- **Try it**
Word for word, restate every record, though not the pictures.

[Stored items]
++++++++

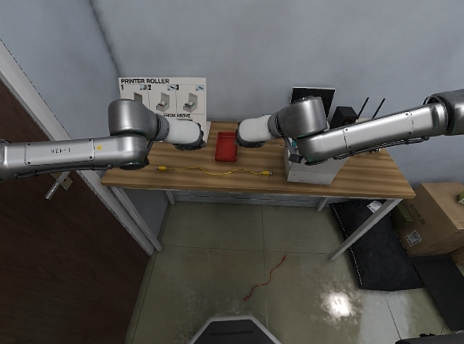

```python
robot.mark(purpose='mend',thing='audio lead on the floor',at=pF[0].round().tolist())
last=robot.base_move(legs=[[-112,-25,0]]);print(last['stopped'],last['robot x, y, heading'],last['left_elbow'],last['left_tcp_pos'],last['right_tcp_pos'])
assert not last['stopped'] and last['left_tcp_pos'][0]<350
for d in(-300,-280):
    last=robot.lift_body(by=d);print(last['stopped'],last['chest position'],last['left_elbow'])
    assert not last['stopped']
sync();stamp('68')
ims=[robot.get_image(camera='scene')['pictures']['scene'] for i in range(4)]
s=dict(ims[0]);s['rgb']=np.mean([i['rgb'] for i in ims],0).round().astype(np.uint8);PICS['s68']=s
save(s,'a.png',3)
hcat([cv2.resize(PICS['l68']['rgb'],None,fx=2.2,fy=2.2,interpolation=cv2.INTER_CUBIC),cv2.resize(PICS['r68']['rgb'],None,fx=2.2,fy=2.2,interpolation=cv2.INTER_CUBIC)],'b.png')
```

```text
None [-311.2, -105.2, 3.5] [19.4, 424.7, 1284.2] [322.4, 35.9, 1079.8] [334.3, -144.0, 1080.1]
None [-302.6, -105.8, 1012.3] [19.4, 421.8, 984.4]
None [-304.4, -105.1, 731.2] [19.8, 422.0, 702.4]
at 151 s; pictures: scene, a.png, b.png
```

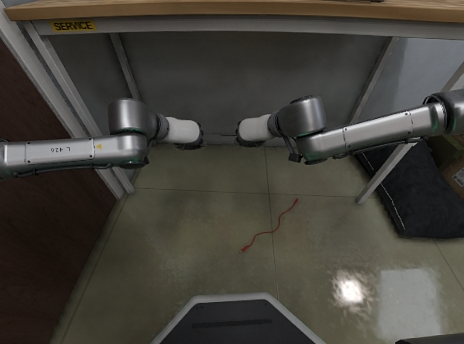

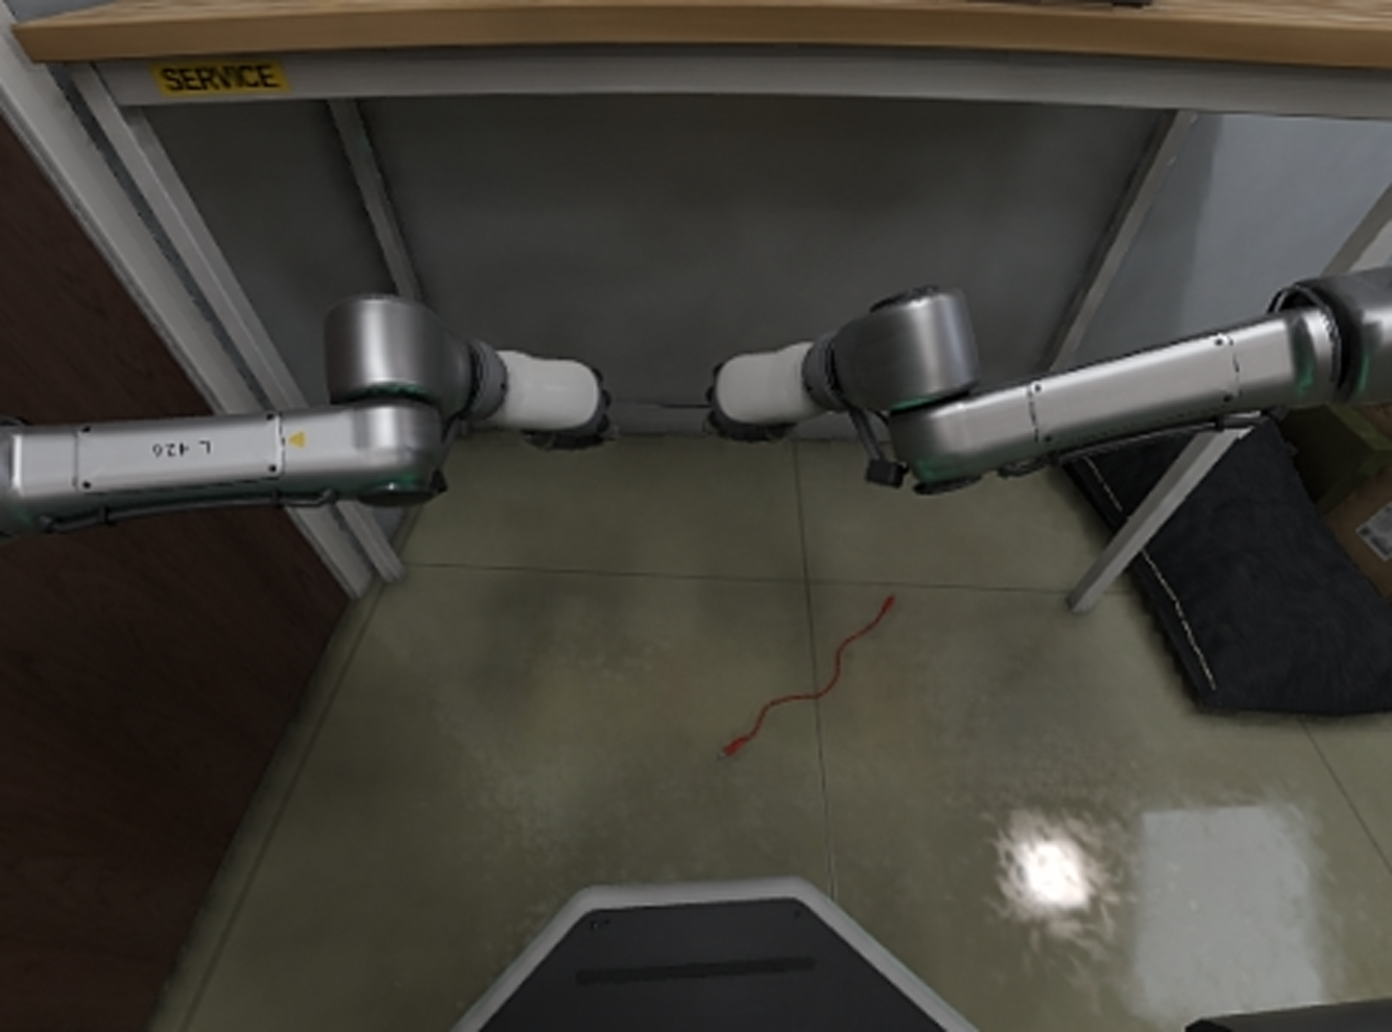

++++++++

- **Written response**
```python
robot.mark(purpose='mend',thing='audio lead on the floor',at=pF[0].round().tolist())
last=robot.base_move(legs=[[-112,-25,0]]);print(last['stopped'],last['robot x, y, heading'],last['left_elbow'],last['left_tcp_pos'],last['right_tcp_pos'])
assert not last['stopped'] and last['left_tcp_pos'][0]<350
for d in(-300,-280):
    last=robot.lift_body(by=d);print(last['stopped'],last['chest position'],last['left_elbow'])
    assert not last['stopped']
sync();stamp('68')
ims=[robot.get_image(camera='scene')['pictures']['scene'] for i in range(4)]
s=dict(ims[0]);s['rgb']=np.mean([i['rgb'] for i in ims],0).round().astype(np.uint8);PICS['s68']=s
save(s,'a.png',3)
hcat([cv2.resize(PICS['l68']['rgb'],None,fx=2.2,fy=2.2,interpolation=cv2.INTER_CUBIC),cv2.resize(PICS['r68']['rgb'],None,fx=2.2,fy=2.2,interpolation=cv2.INTER_CUBIC)],'b.png')
```

```text
None [-311.2, -105.2, 3.5] [19.4, 424.7, 1284.2] [322.4, 35.9, 1079.8] [334.3, -144.0, 1080.1]
None [-302.6, -105.8, 1012.3] [19.4, 421.8, 984.4]
None [-304.4, -105.1, 731.2] [19.8, 422.0, 702.4]
at 151 s; pictures: scene, a.png, b.png
```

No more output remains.